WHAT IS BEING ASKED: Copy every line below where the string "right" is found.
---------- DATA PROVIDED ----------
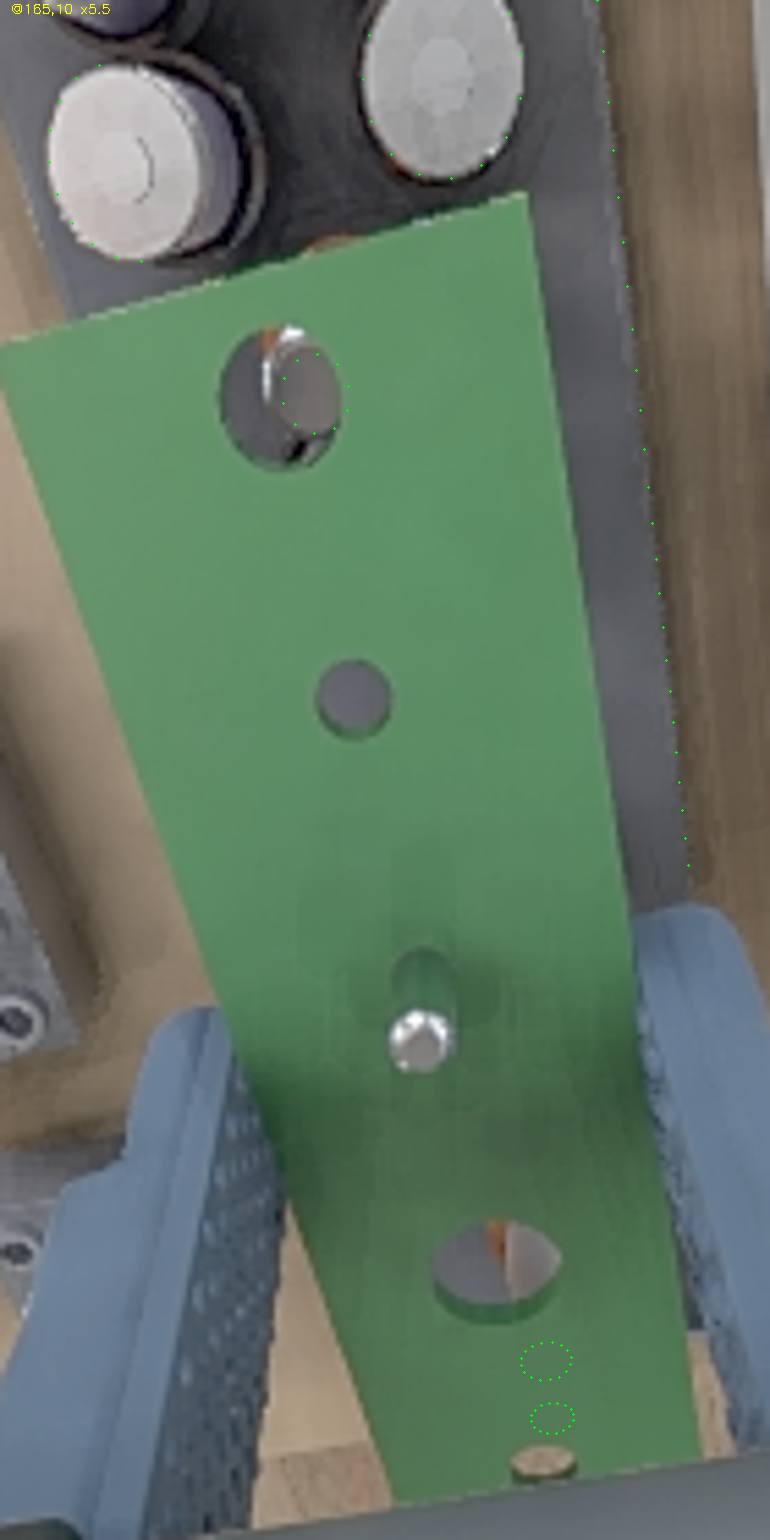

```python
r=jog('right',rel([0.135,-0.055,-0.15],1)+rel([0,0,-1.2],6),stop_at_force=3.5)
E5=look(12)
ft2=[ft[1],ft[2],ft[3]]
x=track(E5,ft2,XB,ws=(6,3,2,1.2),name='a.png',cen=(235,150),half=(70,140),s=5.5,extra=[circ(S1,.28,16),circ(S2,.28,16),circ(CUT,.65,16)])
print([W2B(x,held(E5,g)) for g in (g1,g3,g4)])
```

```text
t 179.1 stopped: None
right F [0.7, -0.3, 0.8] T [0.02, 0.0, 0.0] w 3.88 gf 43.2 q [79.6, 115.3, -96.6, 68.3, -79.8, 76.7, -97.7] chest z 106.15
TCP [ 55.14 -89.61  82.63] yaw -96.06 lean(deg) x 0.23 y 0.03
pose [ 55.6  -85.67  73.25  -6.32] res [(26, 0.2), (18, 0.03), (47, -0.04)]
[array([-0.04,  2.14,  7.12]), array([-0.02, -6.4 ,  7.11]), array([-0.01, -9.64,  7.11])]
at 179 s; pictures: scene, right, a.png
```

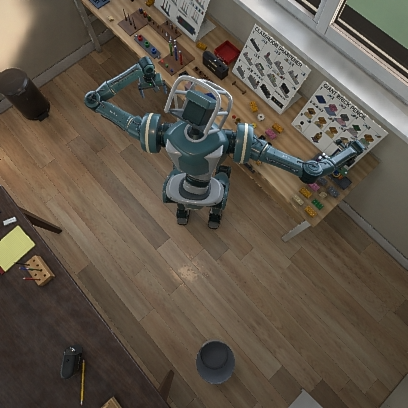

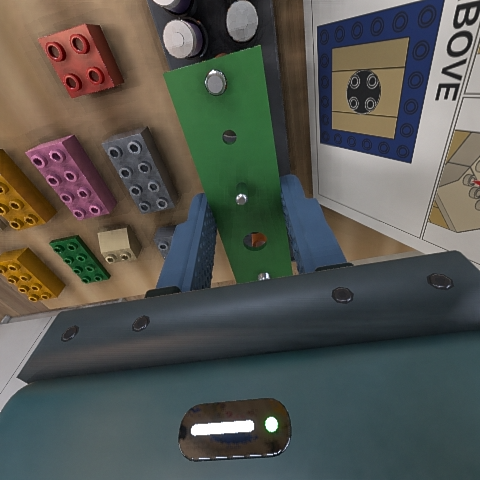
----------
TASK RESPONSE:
r=jog('right',rel([0.135,-0.055,-0.15],1)+rel([0,0,-1.2],6),stop_at_force=3.5)
right F [0.7, -0.3, 0.8] T [0.02, 0.0, 0.0] w 3.88 gf 43.2 q [79.6, 115.3, -96.6, 68.3, -79.8, 76.7, -97.7] chest z 106.15
at 179 s; pictures: scene, right, a.png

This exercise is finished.